The following are summaries of presentations and work session topics during our 2023 summer internship and fellowship program:

2023 Summer Mentors

  • Jack Santucci joined us in the Lab to discuss the adoption and repeal of electoral reforms. Santucci clarified the scope of electoral reform, which he believes to encompass district magnitude, assembly size, ballot format, allocation rule, or nominations. This lecture also dealt with vote leakage and discussed both descriptive and substantive representation.

  • Gene Mazo presented the importance of ballots in the electoral process. Decisions made about the layout of the ballot or the speech included within the document are consequential in election outcomes. Mazo exemplified various ballot devices, like county lines and straight tickets, to demonstrate their influence.

  • Simon Levin introduced ecological principles into our study of electoral systems. In line with EIL’s multidisciplinary approach to understanding elections, Levin called upon natural models for cooperative dynamics and distributional resource depletion. His presentation utilized agent-based collective decision-making models and prosocial simulations, as well as sociological principles of norms and intergroup conflict. Levin further considered the psychological study of collective intelligence as stabilized by local interactions, and opened discussion to nonlinear feedback dynamics of asymmetric polarization.

  • Keena Lipsitz examined parties and polarization in contemporary American democracy. Lipsitz asserted that most major political events are driven by coalition formation instead of ideology. Lipsitz presented the concept of “low information rationality,” which motivates shortcuts in political decision-making. Lipsitz explained that most voters do not hold fixed opinions on hard political issues, but rather rely on available considerations such as recency and issue salience. Lipsitz further discussed incumbency and identification bias, and underlined party identification as a key shortcut to determine one’s vote. Lipsitz considered political parties’ role in voter satisfaction and polarization, especially via discussion of reflexive partisanship, the decline of cross-cutting issue cleavages, media fragmentation, geo sorting, and party leadership. Lipsitz additionally explored party discipline, decline in moderates, and punishment for party defection.

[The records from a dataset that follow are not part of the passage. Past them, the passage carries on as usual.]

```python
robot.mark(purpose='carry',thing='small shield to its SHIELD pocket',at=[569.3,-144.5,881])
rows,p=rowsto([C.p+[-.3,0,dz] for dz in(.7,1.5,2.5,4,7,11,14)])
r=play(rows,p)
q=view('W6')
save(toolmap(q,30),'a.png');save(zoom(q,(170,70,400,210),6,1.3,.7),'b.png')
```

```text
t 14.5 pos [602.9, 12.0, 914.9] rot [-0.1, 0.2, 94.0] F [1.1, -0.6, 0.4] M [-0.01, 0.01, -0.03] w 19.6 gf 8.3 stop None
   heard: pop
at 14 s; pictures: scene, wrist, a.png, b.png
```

  • Deb Otis discussed systemic grading models, and the complications that arise from differing community priorities. She shared a reform philosophy that ranked-choice voting methods pave the way for more substantial reforms. She guided our attention toward strategic voting, and its potential threat to methods like approval voting. Overall, she developed our awareness of incentives to vote sincerely, and emphasized tactical performance metrics in order to identify vulnerabilities in proposed voting reforms. Otis additionally discussed timescales for agent-modeling and the measurement of negative campaign efforts.

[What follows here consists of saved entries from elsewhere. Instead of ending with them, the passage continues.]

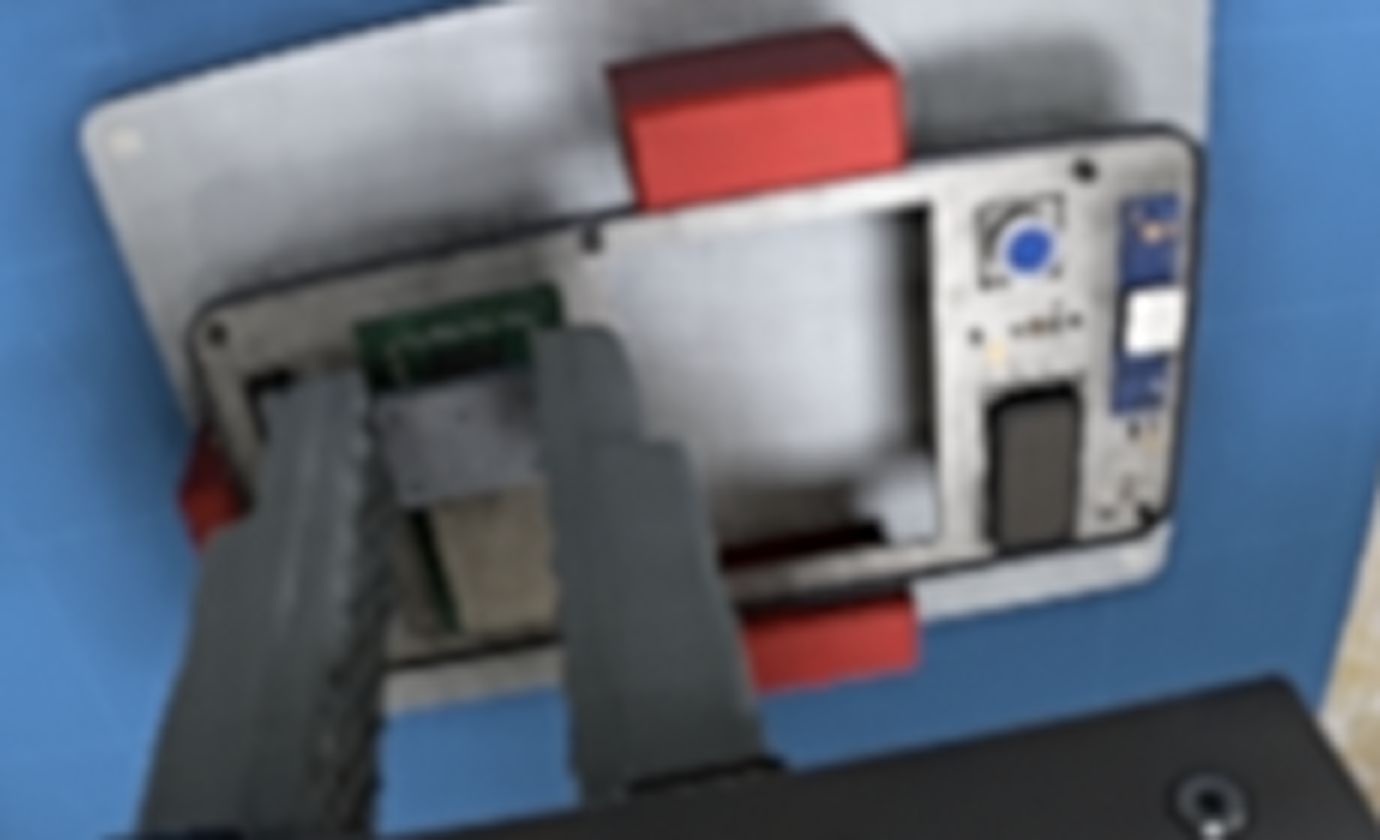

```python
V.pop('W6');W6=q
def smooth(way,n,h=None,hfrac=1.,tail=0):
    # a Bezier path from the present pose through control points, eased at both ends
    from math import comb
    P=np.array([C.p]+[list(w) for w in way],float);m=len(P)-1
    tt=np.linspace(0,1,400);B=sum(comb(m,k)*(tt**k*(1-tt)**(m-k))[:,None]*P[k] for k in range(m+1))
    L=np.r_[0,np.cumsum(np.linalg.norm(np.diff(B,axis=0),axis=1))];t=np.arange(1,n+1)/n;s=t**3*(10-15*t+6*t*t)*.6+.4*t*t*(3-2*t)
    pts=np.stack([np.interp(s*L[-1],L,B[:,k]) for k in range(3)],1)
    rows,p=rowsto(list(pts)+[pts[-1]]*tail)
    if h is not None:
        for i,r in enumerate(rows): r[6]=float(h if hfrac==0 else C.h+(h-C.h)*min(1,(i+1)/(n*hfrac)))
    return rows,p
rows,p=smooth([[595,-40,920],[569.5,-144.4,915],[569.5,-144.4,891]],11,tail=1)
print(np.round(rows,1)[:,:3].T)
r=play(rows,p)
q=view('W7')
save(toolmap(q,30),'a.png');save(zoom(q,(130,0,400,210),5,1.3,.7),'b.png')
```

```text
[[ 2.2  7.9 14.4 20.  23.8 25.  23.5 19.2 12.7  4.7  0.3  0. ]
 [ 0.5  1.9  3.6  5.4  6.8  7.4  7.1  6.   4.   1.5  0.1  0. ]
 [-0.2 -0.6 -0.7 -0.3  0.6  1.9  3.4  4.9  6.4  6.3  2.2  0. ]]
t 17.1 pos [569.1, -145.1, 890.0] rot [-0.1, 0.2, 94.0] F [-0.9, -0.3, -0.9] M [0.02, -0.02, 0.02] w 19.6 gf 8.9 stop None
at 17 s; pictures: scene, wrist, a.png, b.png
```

  • Naomi Leonard explored a wide range of interest in multi-agent systems, especially the science behind consensus and dissensus. She exemplified tunably fast and flexible collective behavior with processes like honey bee swarm nest-site selection. She presented questions of threshold flexibility, the measurement of tunability, and the breaking points of indecision (or gridlock). Leonard’s presentation highlighted the bifurcation theory, as based on dynamical systems theory. This theory examines the change in number/configuration/stability of equilibria as parameters vary across a singular (bifurcation) point. This theory is utilized to magnify critical transitions, and the bifurcation value is an assessment tool for polarization. Leonard additionally measured opinion dynamics as a model of continuous-time recurrent neural networks. This presentation progressed our scientific understanding of delaying, precipitating, containing, and shaping decision-making.